Millers to be fined for delayed sugar cane payments

Tractors deliver cane at a sugar factory in western Kenya. FILE PHOTO | NMG

What you need to know:

  • Sugar millers will be penalised for delaying payments for sugar cane deliveries if Parliament adopts proposed changes to the law, in a bid to protect farmers.
  • Parliament last week approved changes to the Sugar Bill, 2019 that will require millers to pay farmers within a given period for cane delivered, failure to which they shall pay fines.
  • Lawmakers voted by acclamation to include the penalty in the Bill that was passed and now awaits presidential assent.

Sugar millers will be penalised for delaying payments for sugar cane deliveries if Parliament adopts proposed changes to the law, in a bid to protect farmers.

Parliament last week approved changes to the Sugar Bill, 2019 that will require millers to pay farmers within a given period for cane delivered, failure to which they shall pay fines.

Lawmakers voted by acclamation to include the penalty in the Bill that was passed and now awaits presidential assent.

The changes are aimed at protecting farmers who have taken a huge hit from the struggles of the once-lucrative sector.

Cash-strapped sugar millers owe farmers billions of shillings in delayed payment, amid cash flow struggles that have seen the State opt to lease them in a bid to revive the industry.

“Clause 33 of the Bill be amended inserting the following new paragraph, maximum period within which farmers are to be paid for sugar crop delivered and penalties for delayed payments,” reads the changes.

Ailing factories like Mumias, Miwani, Chemelil, Nzoia, Muhoroni, and Sony owed farmers and lenders Sh38.5 billion as of last year and the State has since been pushing to write off the debts and pave the way for privatisation of the millers.

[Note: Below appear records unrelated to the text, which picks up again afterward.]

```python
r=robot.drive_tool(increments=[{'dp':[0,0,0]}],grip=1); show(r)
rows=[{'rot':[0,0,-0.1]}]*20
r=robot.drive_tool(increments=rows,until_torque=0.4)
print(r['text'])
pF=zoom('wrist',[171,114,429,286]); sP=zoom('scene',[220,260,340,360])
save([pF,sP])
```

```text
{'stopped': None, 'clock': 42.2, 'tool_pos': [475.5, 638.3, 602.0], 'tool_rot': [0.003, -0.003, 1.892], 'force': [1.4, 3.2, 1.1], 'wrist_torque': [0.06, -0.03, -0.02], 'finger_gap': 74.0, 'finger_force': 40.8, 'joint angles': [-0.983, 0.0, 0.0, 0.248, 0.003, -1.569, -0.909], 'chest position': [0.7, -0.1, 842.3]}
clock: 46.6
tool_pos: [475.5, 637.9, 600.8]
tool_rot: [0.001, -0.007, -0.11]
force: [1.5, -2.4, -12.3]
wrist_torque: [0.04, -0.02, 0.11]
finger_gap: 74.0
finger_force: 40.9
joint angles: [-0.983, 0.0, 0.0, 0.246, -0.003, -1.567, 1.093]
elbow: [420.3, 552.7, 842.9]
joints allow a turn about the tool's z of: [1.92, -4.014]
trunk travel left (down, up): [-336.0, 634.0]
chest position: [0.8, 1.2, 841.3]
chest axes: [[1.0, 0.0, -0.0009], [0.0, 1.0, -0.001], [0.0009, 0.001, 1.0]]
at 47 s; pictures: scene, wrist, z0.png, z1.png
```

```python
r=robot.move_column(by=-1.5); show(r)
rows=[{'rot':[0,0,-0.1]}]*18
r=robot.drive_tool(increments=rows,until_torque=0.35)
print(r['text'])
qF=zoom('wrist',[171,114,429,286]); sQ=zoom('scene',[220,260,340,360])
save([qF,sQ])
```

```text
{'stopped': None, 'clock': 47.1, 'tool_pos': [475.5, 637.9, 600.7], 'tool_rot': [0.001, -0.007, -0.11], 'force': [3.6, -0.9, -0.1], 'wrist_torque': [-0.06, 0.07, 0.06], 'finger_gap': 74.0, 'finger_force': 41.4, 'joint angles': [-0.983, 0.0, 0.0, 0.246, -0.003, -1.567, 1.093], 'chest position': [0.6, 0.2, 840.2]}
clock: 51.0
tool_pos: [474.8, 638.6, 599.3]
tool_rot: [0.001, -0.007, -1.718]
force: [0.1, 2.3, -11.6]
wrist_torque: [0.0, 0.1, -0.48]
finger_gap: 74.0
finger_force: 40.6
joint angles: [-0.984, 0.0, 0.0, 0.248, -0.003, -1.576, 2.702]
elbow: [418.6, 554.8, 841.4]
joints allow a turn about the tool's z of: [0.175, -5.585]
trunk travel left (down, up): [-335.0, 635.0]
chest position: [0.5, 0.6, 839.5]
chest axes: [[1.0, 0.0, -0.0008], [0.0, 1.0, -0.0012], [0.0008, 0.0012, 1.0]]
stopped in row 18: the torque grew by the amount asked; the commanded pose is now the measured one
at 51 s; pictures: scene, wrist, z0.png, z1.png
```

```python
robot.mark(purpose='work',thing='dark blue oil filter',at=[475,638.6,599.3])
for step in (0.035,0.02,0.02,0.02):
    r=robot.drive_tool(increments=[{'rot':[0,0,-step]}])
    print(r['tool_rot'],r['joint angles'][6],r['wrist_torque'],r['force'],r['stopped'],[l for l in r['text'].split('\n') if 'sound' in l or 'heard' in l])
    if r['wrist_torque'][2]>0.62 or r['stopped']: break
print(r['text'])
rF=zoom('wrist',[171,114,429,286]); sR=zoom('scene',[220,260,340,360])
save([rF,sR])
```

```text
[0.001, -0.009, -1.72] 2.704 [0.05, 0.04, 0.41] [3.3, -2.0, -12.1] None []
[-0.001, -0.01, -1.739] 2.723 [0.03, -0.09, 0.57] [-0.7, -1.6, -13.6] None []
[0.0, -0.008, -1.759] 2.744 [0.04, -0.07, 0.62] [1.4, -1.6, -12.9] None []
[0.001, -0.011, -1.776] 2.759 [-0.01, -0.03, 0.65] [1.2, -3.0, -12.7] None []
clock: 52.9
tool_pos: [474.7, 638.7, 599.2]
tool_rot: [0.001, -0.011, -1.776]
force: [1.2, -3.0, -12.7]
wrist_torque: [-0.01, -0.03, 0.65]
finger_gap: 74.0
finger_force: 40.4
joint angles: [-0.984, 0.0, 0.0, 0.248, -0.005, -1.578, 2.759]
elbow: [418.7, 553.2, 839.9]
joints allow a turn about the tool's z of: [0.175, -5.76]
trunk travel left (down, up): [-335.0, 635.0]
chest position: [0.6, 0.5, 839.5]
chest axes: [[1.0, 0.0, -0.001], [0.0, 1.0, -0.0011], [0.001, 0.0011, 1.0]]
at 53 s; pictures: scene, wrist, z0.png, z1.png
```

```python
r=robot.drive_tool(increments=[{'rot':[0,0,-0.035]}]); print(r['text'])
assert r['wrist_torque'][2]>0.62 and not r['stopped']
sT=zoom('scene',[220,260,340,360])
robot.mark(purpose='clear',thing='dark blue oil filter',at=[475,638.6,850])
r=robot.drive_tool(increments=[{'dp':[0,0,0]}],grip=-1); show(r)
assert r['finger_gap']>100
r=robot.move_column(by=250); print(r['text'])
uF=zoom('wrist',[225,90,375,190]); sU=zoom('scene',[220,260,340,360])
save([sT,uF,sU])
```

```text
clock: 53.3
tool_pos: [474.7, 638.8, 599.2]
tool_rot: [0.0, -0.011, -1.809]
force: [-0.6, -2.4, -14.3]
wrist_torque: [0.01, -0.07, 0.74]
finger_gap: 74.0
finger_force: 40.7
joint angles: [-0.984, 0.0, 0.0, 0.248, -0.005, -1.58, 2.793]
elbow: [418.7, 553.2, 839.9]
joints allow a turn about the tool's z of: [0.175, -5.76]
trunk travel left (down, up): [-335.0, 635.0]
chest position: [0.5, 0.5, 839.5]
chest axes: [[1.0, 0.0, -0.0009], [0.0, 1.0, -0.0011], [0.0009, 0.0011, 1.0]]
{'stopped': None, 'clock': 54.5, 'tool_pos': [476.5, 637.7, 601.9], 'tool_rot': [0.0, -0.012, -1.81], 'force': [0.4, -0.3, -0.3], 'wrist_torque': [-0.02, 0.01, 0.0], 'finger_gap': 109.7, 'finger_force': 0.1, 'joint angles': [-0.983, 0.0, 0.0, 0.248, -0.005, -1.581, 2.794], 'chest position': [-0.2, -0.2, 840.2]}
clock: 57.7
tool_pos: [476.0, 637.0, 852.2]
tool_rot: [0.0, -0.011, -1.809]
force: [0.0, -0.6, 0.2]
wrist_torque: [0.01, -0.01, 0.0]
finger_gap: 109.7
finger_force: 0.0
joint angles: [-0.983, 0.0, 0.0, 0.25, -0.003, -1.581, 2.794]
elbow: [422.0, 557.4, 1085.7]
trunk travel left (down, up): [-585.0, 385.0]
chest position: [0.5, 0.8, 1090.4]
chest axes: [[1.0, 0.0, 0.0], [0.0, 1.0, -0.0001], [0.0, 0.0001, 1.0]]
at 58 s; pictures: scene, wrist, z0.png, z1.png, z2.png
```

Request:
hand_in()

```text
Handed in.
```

Besides delayed payments, farmers are paid based weight of the sugar cane delivered as opposed to the quality, a system that continues to deny them higher earnings from the cane.

Agriculture Cabinet Secretary Peter Munya in April directed Agriculture and Food Authority to ensure that the millers sign new deals with farmers, with a clause for the penalty to be charged for delayed payment.

The millers were to pay an interest of 1.5 percent of the value of the products delivered by farmers in case of delayed payment for their cane, as the government moves to protect growers through enforcement of new contracts.

The State is banking on the Sugar Bill, 2019 in addition to leasing of debt-hit public millers to revive the battered sugar industry.

The Bill will also divide the country’s sugar belt into three zones namely the Upper region, Lower region, and Coastal region and require sugar dealers to present proof of shortage in the domestic market before importing sugar.